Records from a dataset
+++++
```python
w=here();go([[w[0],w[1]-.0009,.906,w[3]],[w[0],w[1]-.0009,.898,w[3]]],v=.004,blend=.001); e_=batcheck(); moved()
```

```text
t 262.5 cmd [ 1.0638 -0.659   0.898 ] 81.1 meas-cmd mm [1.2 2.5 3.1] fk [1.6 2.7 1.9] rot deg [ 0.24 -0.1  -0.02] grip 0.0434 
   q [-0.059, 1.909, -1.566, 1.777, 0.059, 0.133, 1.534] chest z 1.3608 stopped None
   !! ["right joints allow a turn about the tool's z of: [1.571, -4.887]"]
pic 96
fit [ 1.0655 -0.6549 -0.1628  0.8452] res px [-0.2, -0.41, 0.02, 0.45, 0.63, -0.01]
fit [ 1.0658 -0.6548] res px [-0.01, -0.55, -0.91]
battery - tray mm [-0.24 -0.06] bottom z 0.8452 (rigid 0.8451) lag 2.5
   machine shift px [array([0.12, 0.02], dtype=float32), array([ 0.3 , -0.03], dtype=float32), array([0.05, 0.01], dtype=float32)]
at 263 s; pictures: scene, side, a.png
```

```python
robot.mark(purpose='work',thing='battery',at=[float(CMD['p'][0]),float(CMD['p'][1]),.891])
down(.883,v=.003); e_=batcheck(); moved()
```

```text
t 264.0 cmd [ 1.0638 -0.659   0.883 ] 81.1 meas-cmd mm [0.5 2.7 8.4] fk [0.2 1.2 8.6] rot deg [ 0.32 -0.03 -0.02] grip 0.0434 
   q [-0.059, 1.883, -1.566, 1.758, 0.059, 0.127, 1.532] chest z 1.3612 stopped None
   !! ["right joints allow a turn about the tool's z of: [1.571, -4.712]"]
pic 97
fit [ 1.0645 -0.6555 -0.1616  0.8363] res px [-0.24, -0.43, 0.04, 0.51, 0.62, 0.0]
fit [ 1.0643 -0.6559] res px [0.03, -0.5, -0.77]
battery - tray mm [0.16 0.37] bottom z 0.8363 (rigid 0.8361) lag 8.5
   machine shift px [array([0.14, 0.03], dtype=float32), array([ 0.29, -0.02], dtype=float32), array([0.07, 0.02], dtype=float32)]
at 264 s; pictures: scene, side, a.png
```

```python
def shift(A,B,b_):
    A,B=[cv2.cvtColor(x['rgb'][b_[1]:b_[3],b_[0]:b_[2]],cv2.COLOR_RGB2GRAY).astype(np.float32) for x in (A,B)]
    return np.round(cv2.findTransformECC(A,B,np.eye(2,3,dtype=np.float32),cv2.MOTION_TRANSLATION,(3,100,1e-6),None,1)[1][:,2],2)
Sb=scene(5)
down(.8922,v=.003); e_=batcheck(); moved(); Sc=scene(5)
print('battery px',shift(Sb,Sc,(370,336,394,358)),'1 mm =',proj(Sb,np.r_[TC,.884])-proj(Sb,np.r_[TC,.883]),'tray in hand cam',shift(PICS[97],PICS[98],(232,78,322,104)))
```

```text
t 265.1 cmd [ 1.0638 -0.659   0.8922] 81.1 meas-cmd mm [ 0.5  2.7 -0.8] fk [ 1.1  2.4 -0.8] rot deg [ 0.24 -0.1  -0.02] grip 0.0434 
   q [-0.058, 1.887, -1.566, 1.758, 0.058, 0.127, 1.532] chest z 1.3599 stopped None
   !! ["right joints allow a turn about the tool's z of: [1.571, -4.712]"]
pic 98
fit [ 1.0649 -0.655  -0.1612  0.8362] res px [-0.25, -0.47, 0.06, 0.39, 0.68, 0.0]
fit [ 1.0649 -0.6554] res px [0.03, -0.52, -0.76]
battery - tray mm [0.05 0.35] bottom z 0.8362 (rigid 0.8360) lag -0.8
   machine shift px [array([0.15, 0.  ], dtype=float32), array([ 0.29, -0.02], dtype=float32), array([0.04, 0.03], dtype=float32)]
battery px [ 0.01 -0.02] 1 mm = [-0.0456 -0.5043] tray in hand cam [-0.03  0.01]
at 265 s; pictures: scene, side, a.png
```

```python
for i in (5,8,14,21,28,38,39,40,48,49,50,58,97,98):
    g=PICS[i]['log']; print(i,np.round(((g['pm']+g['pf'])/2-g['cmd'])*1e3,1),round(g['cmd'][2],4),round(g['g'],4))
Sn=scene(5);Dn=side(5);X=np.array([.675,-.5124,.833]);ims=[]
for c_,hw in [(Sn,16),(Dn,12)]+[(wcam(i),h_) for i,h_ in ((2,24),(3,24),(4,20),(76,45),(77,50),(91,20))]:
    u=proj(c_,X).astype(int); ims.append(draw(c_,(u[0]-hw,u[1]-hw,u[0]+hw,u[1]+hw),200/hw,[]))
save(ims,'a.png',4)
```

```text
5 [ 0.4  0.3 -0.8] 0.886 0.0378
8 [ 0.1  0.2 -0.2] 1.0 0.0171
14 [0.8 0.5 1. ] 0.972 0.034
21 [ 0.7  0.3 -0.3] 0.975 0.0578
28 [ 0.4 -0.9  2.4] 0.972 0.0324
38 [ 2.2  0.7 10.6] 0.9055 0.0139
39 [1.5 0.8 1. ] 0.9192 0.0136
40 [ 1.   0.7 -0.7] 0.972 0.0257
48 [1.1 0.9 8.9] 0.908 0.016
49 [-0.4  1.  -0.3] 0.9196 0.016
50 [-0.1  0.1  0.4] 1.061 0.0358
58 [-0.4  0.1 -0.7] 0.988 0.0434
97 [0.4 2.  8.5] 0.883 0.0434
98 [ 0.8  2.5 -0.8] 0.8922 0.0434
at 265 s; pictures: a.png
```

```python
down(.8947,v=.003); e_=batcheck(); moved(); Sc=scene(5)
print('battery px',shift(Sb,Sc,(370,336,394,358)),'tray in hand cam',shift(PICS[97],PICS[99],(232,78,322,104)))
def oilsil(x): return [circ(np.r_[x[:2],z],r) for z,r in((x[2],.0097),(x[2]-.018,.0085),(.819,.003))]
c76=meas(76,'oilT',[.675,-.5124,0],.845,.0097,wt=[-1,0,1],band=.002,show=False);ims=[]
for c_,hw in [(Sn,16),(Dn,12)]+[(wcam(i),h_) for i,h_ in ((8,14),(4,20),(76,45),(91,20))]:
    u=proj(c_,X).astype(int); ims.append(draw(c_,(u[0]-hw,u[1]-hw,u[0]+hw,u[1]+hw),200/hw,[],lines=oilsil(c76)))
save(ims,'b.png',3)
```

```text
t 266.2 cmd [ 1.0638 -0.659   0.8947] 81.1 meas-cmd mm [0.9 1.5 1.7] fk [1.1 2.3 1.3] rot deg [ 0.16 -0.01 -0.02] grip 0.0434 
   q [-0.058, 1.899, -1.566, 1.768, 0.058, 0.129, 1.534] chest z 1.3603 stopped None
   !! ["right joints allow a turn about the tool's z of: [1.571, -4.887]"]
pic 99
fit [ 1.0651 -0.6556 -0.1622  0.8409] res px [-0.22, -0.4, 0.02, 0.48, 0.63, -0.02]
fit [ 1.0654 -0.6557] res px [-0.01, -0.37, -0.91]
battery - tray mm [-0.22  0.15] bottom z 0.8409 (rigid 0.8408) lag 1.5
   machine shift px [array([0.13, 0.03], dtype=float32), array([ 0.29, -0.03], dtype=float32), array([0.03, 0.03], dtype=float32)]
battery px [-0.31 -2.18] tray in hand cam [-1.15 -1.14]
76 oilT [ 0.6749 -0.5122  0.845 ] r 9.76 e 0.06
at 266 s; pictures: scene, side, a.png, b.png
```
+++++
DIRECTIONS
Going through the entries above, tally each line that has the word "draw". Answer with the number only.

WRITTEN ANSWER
2